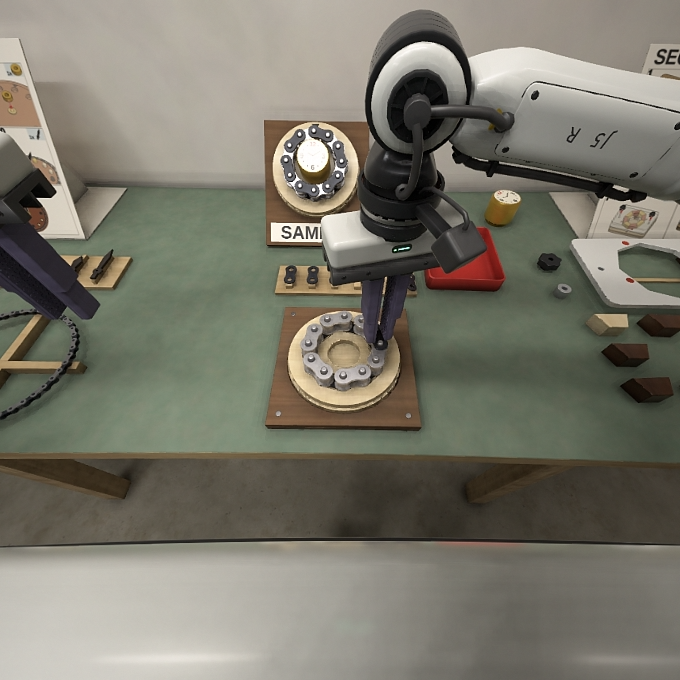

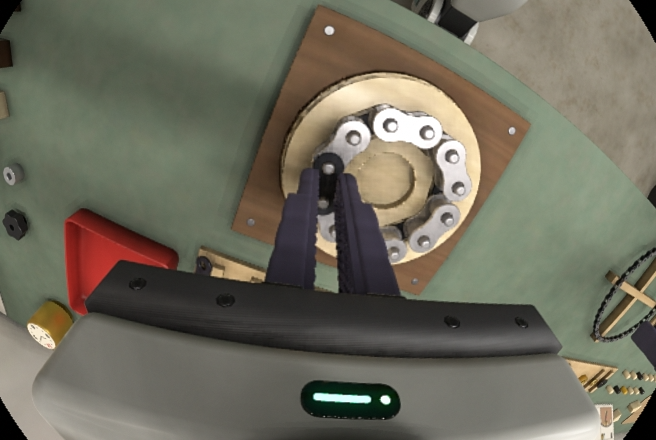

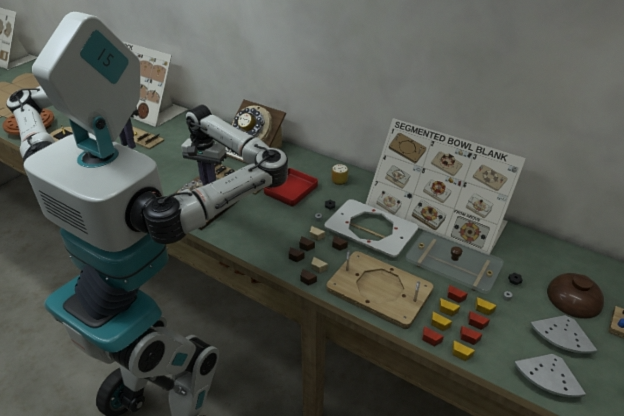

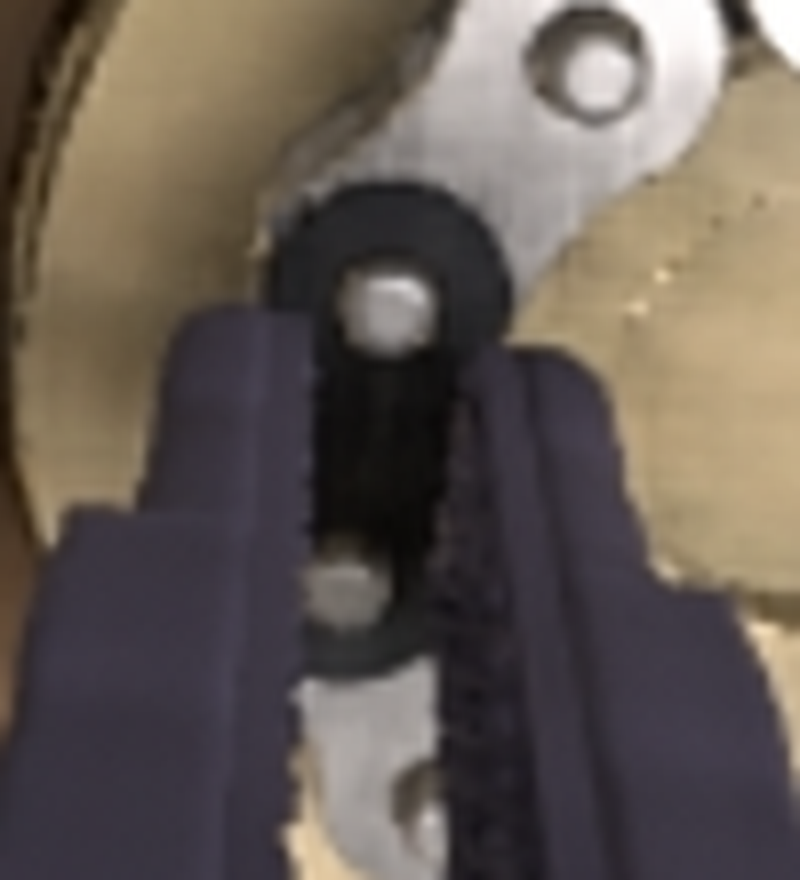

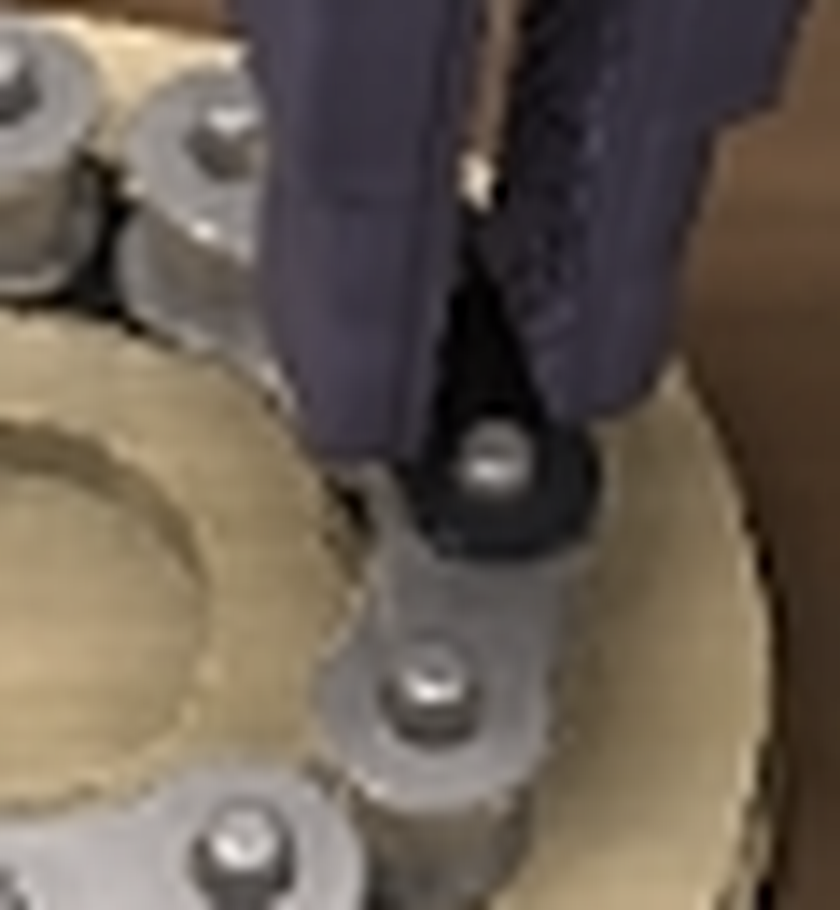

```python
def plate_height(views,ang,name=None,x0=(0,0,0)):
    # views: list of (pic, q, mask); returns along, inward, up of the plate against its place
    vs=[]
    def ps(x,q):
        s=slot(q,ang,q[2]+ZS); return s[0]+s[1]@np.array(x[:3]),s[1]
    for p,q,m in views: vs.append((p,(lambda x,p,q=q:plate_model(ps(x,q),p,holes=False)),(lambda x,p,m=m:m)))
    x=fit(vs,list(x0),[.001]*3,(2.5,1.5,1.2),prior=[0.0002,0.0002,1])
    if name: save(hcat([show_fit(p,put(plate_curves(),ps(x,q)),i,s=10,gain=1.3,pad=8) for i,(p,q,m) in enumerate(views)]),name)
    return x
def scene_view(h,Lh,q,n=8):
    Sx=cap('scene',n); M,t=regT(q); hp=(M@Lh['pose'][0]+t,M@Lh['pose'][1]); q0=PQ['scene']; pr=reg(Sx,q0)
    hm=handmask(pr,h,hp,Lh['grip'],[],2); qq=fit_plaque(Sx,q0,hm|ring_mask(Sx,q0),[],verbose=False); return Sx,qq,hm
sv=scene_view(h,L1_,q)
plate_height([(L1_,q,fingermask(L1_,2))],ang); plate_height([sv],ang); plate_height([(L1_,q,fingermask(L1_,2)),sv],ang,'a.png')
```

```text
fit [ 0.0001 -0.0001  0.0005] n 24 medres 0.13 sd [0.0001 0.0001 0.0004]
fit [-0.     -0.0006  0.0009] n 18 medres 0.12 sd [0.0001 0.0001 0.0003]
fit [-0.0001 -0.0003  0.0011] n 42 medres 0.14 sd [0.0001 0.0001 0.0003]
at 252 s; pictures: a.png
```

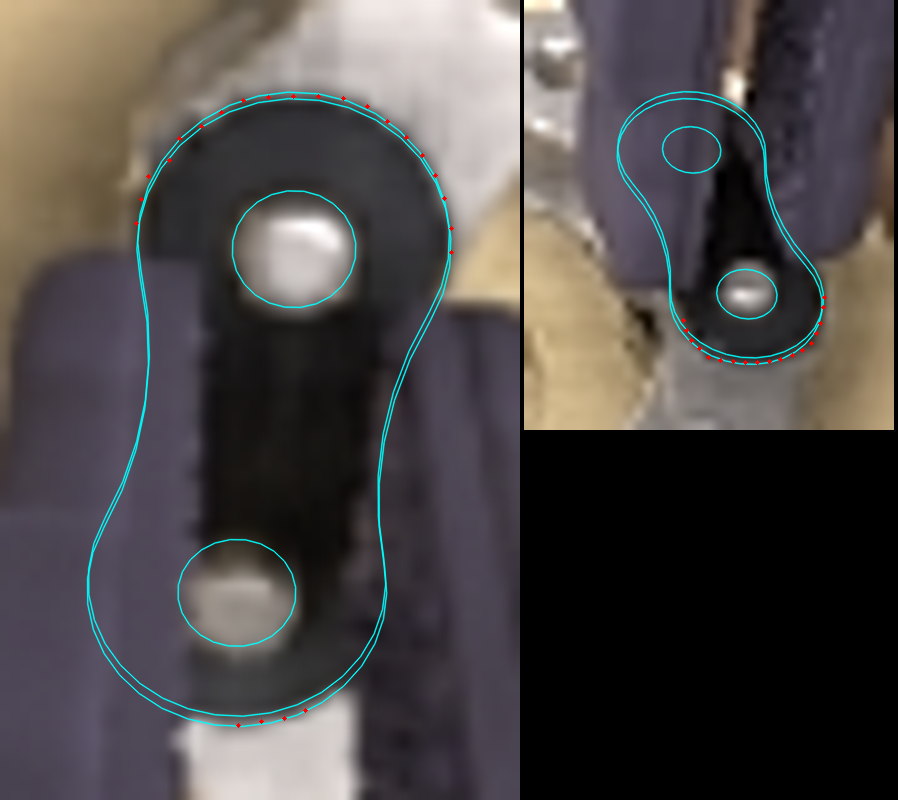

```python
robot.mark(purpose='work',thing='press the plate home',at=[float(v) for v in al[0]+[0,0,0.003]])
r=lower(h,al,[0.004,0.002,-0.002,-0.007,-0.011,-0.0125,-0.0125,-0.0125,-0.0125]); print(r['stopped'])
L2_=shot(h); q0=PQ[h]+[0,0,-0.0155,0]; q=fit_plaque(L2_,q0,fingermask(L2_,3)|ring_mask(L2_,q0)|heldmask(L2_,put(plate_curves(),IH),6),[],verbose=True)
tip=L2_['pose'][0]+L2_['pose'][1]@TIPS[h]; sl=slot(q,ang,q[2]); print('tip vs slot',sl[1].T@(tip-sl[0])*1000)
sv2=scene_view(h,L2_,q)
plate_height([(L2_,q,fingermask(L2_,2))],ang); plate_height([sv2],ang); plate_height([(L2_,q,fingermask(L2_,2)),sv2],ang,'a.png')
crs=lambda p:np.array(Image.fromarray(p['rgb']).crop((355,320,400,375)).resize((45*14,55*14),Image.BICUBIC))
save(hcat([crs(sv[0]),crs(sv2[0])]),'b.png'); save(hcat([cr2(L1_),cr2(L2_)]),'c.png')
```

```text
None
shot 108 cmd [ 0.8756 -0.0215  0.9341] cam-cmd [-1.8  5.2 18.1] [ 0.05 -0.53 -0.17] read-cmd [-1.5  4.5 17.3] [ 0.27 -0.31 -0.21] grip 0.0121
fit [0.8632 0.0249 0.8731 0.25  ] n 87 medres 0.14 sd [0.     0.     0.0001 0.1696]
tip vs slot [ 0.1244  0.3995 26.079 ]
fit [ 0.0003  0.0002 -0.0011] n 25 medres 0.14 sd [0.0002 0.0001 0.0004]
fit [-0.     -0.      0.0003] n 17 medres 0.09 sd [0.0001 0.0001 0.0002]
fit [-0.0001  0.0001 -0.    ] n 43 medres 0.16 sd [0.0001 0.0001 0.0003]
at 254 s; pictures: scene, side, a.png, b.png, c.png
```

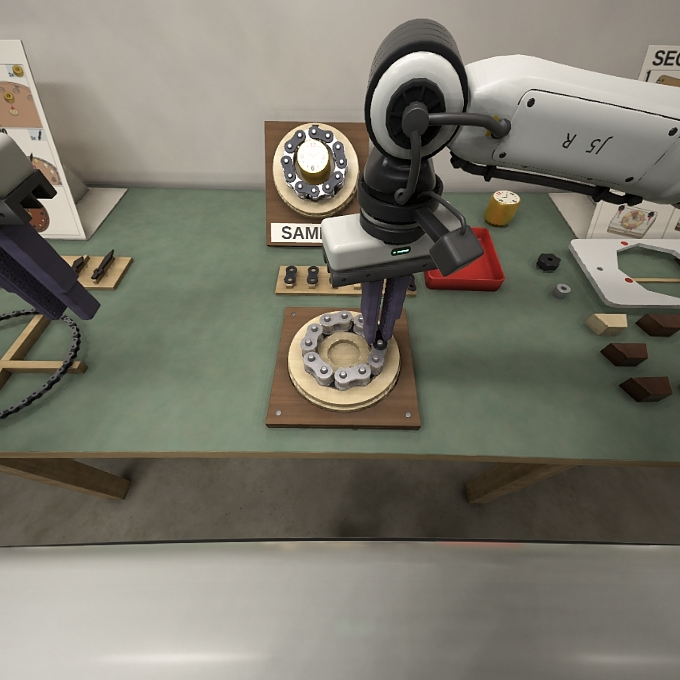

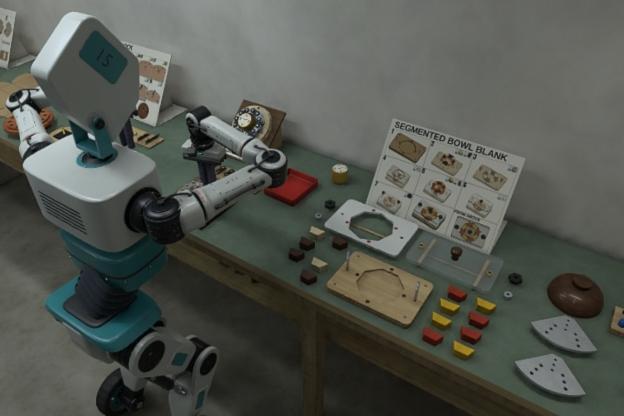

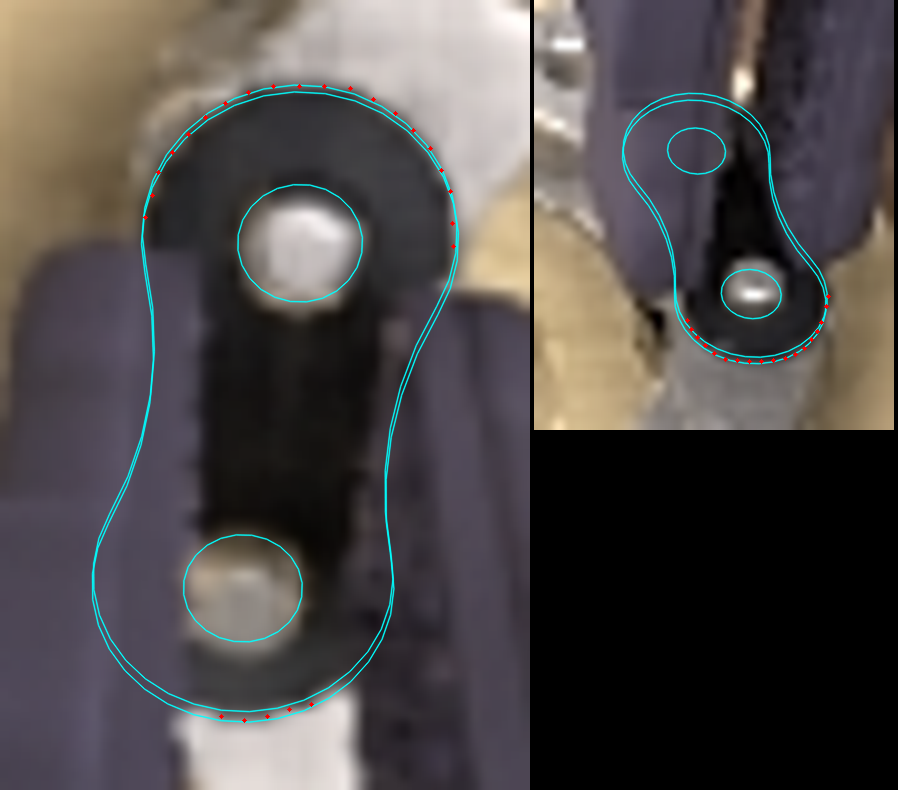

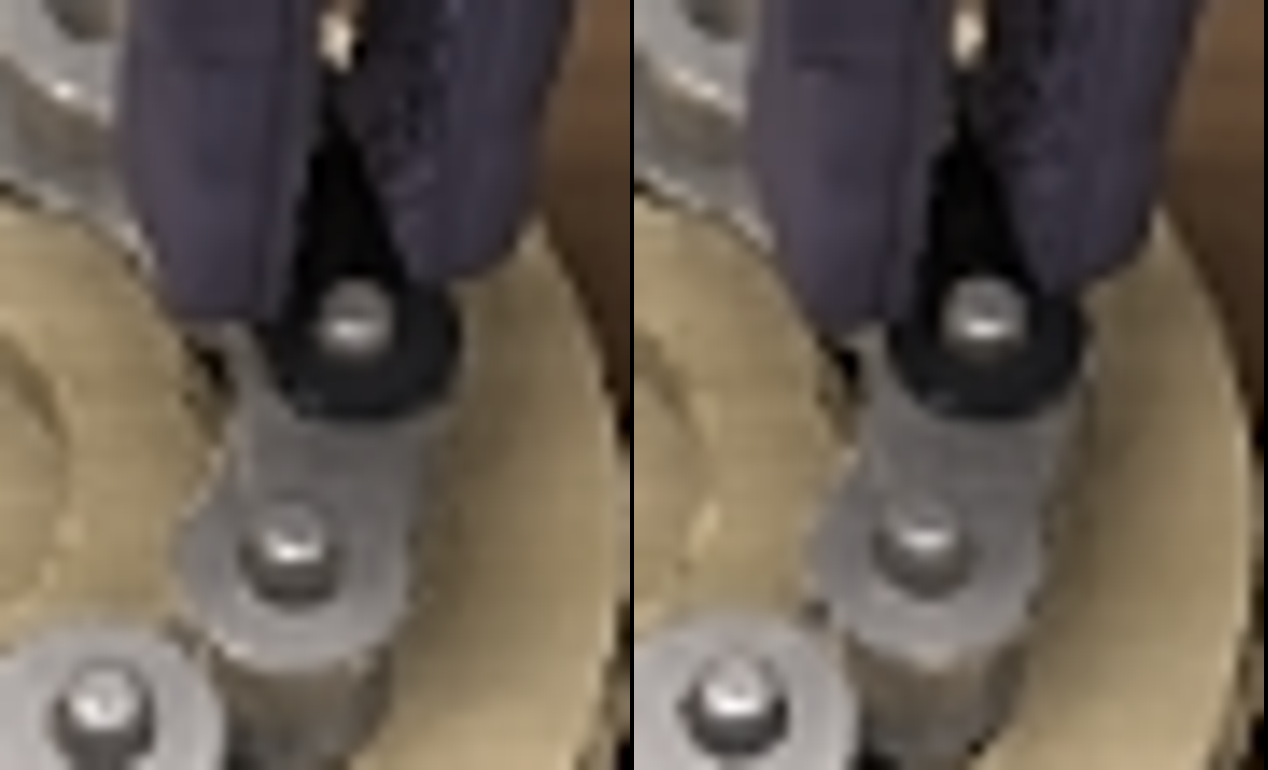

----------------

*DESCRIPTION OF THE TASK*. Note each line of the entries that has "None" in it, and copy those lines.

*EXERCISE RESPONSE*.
def plate_height(views,ang,name=None,x0=(0,0,0)):
None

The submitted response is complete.